Tips & Definitions:
Images used as computer wallpaper are usually raster graphics with the same size as the display resolution (for example 1024×768 pixels, or 1280×1024 pixels) in order to fill the whole background. Many screen resolutions are proportional, so an image scaled to fit in a different-sized screen will often be the correct shape, albeit that scaling may impact quality. PNG and JPEG format are common.
Users with widescreen (16:9 or 16:10) monitors have different aspect ratio requirements for wallpaper, although images designed for standard (4:3) monitors can often be scaled or cropped to the correct shape without loss of quality.
Wallpapers are sometimes available in double-width versions (e.g. 2560×1024) for displaying on multi-monitor computers, where the image appears to fill two monitors.
Some display systems allow unconventionally-proportioned images (1:1, 2:1, or even 1:3) to be scaled without change of proportion, to fit the screen, whether it be 16:9 or 4:5. The image would be sized just large enough that one pair of edges touch the edges of the screen, but not all four, as this would unduly distort the image.
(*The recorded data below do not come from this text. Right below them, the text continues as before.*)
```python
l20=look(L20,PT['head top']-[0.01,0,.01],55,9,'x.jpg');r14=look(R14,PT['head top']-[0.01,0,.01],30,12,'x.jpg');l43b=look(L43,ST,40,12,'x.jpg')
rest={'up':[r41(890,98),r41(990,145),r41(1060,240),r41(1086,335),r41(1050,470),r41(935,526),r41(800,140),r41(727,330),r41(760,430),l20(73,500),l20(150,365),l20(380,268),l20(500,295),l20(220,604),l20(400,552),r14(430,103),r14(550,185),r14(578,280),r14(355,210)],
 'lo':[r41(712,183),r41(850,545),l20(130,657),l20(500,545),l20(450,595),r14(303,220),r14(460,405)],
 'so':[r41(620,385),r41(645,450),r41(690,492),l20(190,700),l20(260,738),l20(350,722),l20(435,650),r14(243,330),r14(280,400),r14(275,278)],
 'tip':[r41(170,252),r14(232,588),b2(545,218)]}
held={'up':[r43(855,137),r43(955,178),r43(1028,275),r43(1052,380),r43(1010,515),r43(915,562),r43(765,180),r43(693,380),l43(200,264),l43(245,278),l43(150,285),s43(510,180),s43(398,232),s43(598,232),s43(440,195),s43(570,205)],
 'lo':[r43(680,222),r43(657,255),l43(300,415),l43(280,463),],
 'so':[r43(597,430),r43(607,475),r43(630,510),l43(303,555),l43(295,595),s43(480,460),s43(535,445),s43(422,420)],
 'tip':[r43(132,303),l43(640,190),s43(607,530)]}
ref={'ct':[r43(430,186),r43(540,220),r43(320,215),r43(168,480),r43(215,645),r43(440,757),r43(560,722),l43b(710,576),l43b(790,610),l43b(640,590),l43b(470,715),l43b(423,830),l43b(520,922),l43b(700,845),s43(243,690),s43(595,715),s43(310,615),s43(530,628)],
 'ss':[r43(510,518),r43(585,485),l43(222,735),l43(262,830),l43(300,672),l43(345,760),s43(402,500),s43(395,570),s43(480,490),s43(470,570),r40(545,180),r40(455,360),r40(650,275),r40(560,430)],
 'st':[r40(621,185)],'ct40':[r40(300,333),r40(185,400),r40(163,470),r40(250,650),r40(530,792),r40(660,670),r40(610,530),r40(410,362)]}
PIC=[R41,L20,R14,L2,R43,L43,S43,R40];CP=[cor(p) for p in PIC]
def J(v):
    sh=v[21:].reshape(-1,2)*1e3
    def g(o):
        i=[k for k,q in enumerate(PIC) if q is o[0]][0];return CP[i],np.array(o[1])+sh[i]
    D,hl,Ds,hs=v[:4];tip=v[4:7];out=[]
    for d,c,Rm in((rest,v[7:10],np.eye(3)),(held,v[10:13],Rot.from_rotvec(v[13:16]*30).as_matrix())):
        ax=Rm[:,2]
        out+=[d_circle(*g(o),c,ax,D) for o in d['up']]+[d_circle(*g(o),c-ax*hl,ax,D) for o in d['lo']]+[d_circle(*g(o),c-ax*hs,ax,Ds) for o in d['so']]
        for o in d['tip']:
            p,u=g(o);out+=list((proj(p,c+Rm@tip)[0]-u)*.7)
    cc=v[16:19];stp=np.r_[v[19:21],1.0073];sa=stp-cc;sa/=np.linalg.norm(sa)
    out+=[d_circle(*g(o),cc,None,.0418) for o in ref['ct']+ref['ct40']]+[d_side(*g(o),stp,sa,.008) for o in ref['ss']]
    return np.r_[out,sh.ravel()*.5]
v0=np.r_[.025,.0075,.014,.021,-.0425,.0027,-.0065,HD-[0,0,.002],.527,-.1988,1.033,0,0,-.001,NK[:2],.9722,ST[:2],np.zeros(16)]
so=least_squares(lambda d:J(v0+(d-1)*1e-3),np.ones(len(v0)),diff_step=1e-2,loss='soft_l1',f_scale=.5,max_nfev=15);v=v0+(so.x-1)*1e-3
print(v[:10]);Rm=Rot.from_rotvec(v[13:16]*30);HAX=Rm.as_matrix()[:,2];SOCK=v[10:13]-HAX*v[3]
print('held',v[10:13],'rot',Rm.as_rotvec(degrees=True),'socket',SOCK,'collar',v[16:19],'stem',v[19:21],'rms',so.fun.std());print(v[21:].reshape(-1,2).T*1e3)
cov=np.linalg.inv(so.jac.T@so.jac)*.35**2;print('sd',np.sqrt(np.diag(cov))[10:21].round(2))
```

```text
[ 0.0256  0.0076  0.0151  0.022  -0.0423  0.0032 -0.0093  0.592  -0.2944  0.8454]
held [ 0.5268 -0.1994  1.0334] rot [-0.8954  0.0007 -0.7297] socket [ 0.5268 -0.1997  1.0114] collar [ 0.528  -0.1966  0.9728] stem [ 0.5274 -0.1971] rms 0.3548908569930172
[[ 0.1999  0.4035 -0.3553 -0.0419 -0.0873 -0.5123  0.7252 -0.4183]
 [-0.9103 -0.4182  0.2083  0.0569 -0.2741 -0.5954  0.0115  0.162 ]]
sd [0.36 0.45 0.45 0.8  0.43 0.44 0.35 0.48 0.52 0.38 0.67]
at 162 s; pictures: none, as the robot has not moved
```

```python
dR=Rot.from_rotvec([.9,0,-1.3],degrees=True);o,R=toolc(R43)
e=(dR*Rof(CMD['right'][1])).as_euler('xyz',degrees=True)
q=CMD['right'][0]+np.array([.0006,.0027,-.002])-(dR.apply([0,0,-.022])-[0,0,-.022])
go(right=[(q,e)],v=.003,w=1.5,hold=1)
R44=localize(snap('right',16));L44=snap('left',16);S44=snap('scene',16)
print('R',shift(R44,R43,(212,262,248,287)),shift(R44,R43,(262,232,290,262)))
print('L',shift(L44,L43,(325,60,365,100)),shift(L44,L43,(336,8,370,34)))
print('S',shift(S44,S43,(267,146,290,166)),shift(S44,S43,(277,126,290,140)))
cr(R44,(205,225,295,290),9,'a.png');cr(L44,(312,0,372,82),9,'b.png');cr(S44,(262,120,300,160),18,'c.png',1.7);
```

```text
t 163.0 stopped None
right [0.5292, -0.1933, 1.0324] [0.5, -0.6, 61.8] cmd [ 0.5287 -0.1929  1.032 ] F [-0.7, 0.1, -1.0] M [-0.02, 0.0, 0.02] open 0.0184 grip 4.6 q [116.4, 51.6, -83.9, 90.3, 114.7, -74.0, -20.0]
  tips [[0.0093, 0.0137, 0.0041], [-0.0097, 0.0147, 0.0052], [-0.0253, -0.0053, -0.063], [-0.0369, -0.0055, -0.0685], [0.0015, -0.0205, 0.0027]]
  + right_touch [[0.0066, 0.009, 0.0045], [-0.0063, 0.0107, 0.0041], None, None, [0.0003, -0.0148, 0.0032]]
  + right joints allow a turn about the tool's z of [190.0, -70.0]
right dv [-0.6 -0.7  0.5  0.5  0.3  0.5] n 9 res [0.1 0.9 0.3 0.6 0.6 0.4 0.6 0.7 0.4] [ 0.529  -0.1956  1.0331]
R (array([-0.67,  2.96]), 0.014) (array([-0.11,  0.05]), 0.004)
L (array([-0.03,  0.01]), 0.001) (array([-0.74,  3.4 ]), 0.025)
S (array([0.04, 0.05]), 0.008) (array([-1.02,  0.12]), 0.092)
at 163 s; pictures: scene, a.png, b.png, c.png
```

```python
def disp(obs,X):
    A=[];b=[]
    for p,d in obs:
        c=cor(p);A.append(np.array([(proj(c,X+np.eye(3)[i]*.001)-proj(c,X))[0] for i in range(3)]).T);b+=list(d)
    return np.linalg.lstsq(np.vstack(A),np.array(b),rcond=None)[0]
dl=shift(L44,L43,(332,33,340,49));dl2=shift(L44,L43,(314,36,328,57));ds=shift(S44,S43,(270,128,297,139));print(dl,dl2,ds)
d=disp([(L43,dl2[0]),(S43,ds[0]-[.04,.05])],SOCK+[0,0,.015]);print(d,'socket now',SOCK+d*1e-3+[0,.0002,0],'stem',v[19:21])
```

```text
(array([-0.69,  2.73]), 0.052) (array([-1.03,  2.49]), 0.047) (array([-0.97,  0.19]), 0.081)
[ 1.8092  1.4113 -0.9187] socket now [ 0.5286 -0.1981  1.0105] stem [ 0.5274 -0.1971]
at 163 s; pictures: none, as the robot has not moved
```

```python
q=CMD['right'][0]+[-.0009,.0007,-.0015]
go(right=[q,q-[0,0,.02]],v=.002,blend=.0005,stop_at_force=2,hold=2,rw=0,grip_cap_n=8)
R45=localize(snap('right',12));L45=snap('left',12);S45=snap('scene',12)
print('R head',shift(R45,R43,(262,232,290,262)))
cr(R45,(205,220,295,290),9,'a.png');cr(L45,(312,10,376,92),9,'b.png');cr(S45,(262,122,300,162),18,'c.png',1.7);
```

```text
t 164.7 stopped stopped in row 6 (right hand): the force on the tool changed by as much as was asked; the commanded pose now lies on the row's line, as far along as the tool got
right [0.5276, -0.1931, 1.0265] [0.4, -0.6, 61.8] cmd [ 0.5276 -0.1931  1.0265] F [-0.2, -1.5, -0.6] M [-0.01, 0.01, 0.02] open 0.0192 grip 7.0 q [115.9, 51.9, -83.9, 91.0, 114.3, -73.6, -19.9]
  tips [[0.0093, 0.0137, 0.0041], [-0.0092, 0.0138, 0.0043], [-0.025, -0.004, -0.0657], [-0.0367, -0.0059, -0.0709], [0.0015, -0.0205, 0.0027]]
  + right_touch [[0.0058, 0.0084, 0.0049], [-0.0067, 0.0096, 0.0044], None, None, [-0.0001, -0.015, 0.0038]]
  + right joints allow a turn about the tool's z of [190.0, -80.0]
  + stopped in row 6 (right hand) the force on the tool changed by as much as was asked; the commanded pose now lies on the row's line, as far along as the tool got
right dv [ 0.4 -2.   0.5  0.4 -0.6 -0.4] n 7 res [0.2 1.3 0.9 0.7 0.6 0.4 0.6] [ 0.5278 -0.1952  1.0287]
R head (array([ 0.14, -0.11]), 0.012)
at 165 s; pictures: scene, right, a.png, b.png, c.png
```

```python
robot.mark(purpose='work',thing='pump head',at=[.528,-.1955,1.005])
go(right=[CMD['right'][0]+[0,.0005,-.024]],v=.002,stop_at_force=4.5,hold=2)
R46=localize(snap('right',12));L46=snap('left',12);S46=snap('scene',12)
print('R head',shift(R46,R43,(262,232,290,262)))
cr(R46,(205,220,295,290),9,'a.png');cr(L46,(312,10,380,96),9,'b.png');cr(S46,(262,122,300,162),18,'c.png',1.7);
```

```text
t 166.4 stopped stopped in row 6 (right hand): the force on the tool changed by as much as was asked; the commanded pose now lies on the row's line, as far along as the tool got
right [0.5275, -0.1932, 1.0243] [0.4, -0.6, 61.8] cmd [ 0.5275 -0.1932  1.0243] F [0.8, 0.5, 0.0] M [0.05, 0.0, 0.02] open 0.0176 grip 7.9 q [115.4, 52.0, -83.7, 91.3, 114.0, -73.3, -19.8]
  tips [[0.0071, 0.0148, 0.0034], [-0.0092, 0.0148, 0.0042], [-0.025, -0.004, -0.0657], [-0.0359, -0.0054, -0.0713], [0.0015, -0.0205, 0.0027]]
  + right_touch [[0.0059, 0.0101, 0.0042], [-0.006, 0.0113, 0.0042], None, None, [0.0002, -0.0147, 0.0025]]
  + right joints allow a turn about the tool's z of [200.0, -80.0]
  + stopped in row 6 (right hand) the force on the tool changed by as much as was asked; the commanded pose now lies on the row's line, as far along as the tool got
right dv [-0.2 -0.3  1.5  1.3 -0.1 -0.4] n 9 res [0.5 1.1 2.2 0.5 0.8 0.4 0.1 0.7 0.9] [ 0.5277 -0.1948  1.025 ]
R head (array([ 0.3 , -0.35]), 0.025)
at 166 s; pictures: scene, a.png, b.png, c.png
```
Smaller images can usually either be centered or tiled (repeated) to fill large areas, and depending on how skillfully the wallpaper was created, the tiling effect can look reasonably good. However, if the join is too obvious, or the image repeats too many times, it can appear to be very redundant.
With the increase in color screen mobile phones, wallpapers are starting to appear scaled to their lower resolution.
These are often sold at a high profit to telephone users, although some phones have software which allows images to be uploaded from a computer. Mobile telephones with cameras can often use images from the camera, or from a received image, as the wallpaper.
Most display systems are capable of specifying a single-colour to use as the background in place of a wallpaper, and some (such as KDE or GNOME) allow colour-gradients to be specified. Microsoft Windows 3.x and 9x systems allow using editable repeating two-color 8×8 tiles for background.
Some desktop systems, such as Mac OS (version 8.6 or later), KDE (version 3.4 or later), and GNOME, support vector wallpapers (PICT in Mac and SVG in KDE and GNOME). This has the advantage that a single file may be used for screens of any size, or stretched across several screens, without loss of quality.
Dynamic backgrounds
Some operating environments (e.g. KDE and Mac OS X) allow a number of different wallpapers to be used, and "rotated" to display a different wallpaper at different times, to display a random image from a directory. If the facility is not available in the OS' wallpaper settings, it may be possible to get an external program which can change the wallpaper at certain times. Microsoft Windows 98 and higher allow webpages to be set as frames on the desktop which may be dynamic pages.
Programs such as Xplanet and EarthDesk use Internet connections and graphics calculations to change the wallpaper with real data, such as a shadowed view of the earth, the latest cloud or weather map, or various events. Some media players can redirect video playback to desktop, allowing using any video as a wallpaper. Other tools (for example WireChanger) can add interactive widgets to a wallpaper, such as calendar, notes, RSS feed, or generate a wallpaper image using various algorithms.